Adding more licences isn’t helpful. What would have been helpful would have been exploring compatibility issues amongst existing licences and investing in resolving them. But as their FAQ highlights, the Foundation explicitly chose to just create new licences rather than evaluate the current landscape.
I hope that the Linux Foundation can work with Creative Commons to develop a statement of compatibility, otherwise we’re in an even worse situation.
Some steps to encourage convergence
So how do we move forward?
My suggestions are:
- No new licences! If you’re a government, you get a pass to create a national licence so long as you include a statement of compatibility with a Creative Commons licence
- If your organisation has issues with the Creative Commons licences, then document and share them with the community. Then engage with the Creative Commons to explore creating revisions. Spend what you would have given your lawyers on helping the Creative Commons improve their licences. It’s a good test of how much you really do want to work in the open
- If you’re developing a platform, require people to choose a licence or set a default. Choosing a licence can include “All Rights Reserved”. Let’s get some clarity
- We need to invest further in developing guidance around data licensing.
- There’s still so much that’s unclear around database rights and derived data.
- We’ve written loads of guidance on licensing at the ODI, but maybe it needs to be more accessible?
- The OSM community has produced some draft community guidance on using their data, but it’s not clear (to me) if these are social norms for OSM or whether the guidance could apply to all usage of ODbL licensed data?
- Let’s sort out compatibility between the CC and ODbL licence suites
- Let’s encourage Linux Foundation to do the same, and also ask them to submit their license to the licence approval process. This should be an obvious step for them as they’ve repeatedly highlighted the lessons to be learned from open source licensing, which go through a similar process.
I think these are all useful steps forward. What would you add to the list? What organisations can help drive this forward?
Note that I’m glossing over a set of more nuanced issues which are worthy of further, future discussion. For example whether licensing is always the right protection, or when “situated openness” may be the best approach towards building trust with communities. Or whether the two completely different licensing schemes for Wikidata and OSM will be a source of friction longer term or are simply necessary to ensure their sustainability.
For now though, I think I’ll stick with the following as my licensing recommendations:
> if licensing doesn’t have real impacts, then why did the open source community recently go into meltdown about Facebook’s open source licences? And why have they recanted?
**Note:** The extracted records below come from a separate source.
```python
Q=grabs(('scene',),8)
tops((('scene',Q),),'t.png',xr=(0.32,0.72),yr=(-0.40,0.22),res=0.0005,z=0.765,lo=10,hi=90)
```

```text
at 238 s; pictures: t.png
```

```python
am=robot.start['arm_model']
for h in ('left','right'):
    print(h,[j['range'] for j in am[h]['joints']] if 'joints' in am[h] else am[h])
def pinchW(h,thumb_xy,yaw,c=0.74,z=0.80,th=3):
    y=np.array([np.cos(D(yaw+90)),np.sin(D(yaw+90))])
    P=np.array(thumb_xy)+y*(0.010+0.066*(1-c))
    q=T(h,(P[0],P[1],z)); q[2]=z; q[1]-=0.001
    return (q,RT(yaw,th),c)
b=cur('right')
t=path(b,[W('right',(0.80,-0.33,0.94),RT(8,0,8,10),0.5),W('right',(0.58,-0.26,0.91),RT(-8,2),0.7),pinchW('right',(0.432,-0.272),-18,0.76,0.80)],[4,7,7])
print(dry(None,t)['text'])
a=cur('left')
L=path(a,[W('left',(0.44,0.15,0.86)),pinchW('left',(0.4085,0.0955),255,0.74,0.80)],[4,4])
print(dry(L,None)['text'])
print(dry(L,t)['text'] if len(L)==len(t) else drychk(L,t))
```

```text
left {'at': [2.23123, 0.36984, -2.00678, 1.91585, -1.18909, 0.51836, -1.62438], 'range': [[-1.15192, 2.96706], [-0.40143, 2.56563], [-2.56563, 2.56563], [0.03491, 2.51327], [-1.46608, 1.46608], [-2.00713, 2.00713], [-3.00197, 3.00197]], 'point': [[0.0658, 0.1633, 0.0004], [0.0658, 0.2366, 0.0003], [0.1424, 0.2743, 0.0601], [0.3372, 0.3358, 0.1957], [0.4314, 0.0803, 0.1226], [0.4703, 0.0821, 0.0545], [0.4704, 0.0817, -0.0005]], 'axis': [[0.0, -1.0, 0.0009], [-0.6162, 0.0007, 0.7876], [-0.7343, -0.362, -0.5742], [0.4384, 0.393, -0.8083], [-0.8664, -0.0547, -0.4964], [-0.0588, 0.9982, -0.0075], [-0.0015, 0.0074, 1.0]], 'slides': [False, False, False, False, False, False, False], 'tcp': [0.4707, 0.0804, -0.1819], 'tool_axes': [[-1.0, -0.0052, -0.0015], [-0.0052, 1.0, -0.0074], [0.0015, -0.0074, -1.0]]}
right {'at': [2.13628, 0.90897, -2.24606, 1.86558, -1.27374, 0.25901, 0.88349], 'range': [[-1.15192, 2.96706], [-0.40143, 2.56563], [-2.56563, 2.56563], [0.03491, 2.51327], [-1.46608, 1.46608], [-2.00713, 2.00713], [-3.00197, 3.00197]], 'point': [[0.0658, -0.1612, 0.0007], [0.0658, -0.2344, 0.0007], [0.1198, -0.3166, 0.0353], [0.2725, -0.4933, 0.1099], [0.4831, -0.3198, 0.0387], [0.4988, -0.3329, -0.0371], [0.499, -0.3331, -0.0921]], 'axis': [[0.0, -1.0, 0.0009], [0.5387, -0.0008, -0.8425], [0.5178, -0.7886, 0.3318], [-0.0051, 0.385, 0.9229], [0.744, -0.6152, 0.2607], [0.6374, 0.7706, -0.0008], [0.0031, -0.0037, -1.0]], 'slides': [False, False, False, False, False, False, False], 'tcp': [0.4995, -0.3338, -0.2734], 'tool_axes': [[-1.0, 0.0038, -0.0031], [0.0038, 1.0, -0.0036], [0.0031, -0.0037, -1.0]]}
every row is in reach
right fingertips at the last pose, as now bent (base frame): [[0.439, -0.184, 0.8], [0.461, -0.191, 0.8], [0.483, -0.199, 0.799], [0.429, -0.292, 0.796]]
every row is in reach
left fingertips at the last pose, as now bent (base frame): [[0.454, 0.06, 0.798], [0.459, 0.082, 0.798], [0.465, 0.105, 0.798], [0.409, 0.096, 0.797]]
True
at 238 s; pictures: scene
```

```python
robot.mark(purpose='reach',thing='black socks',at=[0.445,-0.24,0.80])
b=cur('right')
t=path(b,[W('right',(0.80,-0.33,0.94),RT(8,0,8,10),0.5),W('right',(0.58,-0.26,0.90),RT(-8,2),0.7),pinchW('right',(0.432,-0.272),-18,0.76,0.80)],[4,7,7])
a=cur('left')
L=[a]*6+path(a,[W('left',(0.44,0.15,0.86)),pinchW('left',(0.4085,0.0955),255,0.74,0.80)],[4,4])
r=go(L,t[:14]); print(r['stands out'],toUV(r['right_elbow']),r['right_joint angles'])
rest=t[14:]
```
Because licences induce individual insanity, copyright and nearby collective insanity.
> No new licences!
While caution is warranted, I disagree. If licensing has real impacts, do we really believe there are no superior impacts to be obtained through the creation of improved licences? Somewhat dated thoughts on what to look for at http://gondwanaland.com/mlog/2013/12/09/scc-cc-40/#desiderata
Anyway, many more licences are being created, like it or not. I doubt there’s a whole lot can be done about that. Side note: I’d like to invite all frustrated with the insanity and dwarfish politics of licences to even more strongly reorient focus toward public policy (inclusive of using/mandating those licences for government use and as an addition to the regulatory toolbox).
I strongly agree with everything else in your post. Excellent analysis!